Low-Temperature Aluminum-Aluminum Wafer Bonding

Thermo-compression wafer bonding is a key technology for the wafer-level production of hermetically sealed cavities, which are essential for the functioning of many microelectromechanical systems (MEMS). Aluminum, with its low material price, high thermal and electrical conductivities and its complementary metal oxide semiconductor (CMOS) compatibility, is a promising candidate for the fabrication of CMOS-MEMS, in which the sensor/actuator part is bonded to the electrical circuit. The chemically highly stable oxide layer on the Al surface cannot be removed by conventional methods. It acts as a thin diffusion barrier layer between the two aluminum metallization layers, and therefore inhibits successful low temperature Al-Al wafer bonding. So far, effective Al-Al wafer bonding has required extreme processing temperatures of >300°C and high contact pressures. Typically, 450°C-550°C led to bonded Al-Al wafers with incorporated alumina (Al2O2) precipitates and reasonable bonding quality.

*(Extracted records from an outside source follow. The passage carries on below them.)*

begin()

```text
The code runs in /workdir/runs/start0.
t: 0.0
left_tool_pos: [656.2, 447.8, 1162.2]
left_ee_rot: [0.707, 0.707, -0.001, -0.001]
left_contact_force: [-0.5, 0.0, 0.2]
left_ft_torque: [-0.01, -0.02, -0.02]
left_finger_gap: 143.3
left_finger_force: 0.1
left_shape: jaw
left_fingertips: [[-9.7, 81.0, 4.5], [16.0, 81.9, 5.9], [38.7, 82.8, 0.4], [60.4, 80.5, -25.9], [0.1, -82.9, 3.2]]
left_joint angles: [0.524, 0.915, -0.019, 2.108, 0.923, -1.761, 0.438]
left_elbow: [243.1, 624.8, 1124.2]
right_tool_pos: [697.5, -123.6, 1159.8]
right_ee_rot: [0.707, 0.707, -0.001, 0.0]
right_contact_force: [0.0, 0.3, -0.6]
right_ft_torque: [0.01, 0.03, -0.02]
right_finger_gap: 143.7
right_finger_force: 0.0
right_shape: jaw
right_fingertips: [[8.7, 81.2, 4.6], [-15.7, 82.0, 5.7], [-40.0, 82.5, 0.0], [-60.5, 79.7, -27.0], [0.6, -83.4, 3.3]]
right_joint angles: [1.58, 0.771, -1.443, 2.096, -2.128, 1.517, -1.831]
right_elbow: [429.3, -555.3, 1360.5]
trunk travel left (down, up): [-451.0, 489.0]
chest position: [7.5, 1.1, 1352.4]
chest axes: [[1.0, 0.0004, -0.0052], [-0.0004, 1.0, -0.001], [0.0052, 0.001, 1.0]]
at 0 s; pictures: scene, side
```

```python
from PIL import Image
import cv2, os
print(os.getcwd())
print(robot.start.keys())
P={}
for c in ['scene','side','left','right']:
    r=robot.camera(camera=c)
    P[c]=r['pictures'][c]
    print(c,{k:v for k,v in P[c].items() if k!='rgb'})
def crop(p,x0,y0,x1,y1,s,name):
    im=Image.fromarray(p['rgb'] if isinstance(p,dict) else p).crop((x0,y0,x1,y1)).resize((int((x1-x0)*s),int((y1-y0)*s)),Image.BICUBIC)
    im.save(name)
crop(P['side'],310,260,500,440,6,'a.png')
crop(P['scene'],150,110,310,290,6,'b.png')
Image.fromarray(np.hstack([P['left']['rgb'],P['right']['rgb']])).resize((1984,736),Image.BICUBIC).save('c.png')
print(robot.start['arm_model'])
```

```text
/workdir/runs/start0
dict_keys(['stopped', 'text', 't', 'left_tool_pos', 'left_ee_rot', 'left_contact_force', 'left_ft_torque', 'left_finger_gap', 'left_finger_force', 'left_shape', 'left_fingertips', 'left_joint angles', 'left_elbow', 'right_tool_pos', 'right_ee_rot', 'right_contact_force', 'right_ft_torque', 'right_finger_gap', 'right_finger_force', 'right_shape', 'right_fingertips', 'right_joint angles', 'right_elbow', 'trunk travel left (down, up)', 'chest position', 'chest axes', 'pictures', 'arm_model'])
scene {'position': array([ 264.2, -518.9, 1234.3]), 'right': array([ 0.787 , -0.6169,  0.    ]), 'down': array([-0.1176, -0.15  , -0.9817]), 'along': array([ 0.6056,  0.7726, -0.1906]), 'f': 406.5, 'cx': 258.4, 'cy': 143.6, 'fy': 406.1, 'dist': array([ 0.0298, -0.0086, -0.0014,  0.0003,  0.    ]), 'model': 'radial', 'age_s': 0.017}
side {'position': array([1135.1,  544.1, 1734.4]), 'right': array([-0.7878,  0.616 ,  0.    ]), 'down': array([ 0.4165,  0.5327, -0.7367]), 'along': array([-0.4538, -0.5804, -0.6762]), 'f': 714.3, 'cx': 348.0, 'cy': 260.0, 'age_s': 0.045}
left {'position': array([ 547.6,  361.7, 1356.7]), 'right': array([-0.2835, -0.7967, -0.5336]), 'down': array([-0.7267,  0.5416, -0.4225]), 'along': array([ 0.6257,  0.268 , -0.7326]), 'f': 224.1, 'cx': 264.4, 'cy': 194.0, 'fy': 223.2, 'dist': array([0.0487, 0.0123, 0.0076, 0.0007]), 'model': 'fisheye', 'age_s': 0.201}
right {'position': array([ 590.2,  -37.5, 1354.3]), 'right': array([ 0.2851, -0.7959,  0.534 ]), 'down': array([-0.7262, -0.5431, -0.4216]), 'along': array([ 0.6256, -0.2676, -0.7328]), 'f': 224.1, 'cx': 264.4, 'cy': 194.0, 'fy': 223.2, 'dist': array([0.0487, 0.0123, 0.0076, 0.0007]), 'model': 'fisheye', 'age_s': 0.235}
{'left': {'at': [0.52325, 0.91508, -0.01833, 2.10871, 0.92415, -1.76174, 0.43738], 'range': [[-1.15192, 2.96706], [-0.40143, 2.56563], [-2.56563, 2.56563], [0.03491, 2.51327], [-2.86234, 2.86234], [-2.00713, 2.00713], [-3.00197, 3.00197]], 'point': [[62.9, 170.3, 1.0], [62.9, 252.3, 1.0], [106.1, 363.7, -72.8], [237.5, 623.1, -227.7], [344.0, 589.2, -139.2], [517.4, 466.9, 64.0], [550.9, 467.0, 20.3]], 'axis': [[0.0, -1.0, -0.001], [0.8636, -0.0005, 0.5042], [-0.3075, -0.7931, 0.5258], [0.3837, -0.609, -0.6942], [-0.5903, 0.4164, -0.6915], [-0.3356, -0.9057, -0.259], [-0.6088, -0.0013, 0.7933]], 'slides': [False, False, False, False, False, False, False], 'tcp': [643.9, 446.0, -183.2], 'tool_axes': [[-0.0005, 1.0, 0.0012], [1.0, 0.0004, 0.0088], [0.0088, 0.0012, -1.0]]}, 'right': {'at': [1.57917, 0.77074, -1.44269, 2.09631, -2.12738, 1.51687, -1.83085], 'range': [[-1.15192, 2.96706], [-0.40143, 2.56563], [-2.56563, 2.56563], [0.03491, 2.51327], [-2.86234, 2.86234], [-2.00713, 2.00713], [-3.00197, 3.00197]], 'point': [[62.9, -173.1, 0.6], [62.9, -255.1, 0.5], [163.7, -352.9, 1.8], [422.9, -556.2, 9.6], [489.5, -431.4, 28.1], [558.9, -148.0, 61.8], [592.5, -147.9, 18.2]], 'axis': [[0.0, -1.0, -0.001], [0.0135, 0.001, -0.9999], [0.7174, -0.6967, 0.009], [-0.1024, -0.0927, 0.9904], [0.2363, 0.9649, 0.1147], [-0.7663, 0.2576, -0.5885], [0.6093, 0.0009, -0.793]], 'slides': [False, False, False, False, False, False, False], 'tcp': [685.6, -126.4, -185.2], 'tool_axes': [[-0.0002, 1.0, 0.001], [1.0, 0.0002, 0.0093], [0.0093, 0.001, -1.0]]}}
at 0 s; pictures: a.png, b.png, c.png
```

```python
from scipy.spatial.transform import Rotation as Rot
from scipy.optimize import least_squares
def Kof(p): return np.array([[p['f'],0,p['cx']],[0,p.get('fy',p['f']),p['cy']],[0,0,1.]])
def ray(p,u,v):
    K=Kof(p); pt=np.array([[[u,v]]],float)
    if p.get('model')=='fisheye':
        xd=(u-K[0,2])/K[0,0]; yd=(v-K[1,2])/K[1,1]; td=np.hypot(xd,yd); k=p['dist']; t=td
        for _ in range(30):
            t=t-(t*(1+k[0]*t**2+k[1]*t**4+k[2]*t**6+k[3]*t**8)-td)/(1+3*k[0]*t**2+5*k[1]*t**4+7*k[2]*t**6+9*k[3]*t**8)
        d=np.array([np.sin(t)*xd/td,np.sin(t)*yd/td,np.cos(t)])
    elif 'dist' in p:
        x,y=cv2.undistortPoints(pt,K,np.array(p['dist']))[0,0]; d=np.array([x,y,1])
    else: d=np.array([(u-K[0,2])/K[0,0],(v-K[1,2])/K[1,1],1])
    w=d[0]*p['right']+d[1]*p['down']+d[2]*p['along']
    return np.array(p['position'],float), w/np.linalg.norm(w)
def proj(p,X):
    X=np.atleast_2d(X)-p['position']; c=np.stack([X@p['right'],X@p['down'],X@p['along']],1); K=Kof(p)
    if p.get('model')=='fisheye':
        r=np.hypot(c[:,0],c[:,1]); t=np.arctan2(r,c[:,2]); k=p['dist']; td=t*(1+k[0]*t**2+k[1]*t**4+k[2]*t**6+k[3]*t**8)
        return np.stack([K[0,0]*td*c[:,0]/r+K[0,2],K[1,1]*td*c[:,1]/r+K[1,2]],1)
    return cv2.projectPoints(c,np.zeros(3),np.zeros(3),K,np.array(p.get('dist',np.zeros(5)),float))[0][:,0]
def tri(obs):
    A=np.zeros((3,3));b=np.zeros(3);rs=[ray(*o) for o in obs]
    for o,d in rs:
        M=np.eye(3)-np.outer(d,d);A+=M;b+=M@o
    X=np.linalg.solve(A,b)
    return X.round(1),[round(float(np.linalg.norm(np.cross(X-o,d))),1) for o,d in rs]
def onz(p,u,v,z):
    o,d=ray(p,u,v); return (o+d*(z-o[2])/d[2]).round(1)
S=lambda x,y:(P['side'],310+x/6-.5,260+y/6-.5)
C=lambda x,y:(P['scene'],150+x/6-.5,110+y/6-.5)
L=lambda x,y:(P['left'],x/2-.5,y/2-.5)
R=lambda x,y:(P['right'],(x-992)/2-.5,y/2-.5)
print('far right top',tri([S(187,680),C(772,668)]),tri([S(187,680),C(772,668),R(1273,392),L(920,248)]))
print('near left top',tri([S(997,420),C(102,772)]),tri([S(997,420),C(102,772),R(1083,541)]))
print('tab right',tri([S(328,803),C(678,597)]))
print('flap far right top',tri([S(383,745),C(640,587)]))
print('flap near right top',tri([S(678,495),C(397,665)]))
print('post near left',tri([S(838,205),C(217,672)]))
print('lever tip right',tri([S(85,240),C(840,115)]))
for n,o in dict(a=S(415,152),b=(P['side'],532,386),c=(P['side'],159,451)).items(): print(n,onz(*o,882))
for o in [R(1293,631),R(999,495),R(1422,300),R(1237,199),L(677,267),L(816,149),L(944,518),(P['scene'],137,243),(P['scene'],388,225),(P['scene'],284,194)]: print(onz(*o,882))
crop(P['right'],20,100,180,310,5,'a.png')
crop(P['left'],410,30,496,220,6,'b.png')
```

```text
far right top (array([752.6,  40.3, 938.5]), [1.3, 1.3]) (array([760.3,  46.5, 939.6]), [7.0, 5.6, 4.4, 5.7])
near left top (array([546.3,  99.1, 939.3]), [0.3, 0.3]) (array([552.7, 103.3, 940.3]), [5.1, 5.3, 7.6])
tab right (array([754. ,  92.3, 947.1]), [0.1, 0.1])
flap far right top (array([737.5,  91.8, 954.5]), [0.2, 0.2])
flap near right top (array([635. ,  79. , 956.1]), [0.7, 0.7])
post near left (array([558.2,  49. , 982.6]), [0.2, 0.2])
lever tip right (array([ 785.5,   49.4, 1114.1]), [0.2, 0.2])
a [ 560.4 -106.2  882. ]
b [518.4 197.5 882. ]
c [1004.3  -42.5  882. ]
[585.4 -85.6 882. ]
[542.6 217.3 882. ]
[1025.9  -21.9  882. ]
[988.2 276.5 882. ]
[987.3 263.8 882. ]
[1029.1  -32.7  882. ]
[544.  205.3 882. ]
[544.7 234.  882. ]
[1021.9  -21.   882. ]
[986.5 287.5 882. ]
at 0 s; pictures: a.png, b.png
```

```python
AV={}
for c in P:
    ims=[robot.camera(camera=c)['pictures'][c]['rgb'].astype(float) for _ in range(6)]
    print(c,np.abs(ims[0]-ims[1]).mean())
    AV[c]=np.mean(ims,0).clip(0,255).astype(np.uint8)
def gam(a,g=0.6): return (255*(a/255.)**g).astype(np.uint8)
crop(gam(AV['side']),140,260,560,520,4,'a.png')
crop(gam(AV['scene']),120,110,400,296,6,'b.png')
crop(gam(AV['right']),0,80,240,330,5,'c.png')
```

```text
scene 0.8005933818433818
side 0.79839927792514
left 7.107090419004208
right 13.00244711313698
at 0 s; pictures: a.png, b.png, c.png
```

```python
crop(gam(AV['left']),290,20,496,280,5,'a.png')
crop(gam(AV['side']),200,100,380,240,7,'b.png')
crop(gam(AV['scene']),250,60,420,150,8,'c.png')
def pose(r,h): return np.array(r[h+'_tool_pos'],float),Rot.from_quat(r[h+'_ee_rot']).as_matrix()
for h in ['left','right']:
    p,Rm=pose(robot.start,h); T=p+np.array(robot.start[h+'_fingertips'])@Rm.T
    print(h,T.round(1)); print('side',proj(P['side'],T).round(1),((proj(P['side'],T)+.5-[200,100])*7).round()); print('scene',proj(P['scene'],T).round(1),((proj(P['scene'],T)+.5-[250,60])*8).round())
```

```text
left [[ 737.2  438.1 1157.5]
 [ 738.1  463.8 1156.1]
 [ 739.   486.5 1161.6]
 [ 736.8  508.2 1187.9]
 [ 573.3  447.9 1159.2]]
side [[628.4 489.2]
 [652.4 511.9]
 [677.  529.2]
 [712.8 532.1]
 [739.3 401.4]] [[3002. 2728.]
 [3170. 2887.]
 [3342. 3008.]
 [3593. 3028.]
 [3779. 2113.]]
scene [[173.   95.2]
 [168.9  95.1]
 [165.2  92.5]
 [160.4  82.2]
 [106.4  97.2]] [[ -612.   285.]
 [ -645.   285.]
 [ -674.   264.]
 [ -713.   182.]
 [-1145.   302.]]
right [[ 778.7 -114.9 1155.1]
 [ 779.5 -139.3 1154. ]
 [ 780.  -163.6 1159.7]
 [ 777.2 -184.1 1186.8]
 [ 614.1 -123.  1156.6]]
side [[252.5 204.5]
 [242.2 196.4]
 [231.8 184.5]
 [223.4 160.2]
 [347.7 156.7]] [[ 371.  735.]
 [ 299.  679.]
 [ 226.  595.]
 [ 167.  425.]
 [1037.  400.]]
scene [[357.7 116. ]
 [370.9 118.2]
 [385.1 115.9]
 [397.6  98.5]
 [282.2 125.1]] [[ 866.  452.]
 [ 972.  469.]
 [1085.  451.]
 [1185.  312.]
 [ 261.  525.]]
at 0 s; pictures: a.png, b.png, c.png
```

By using the EVG®580 ComBond®system, in which the aluminum oxide is first removed physically, followed by bonding of the two metallization layers – both performed in a high vacuum cluster – for the first time successful Al-Al wafer bonding was feasible at a temperature of 100°C. In the present work, the microstructure of structured and unstructured aluminum films on silicon substrates was characterized by atomic force microscopy (AFM) and transmission electron microscopy (TEM). C-mode scanning acoustic microscopy (C-SAM), TEM and energy dispersive x-ray spectroscopy (EDXS) interface studies of Al-Al wafer pairs bonded with this novel method revealed oxide-free, atomic contact and grain growth across the original interface. Further, the bond strength was characterized based on dicing yield and pull tests.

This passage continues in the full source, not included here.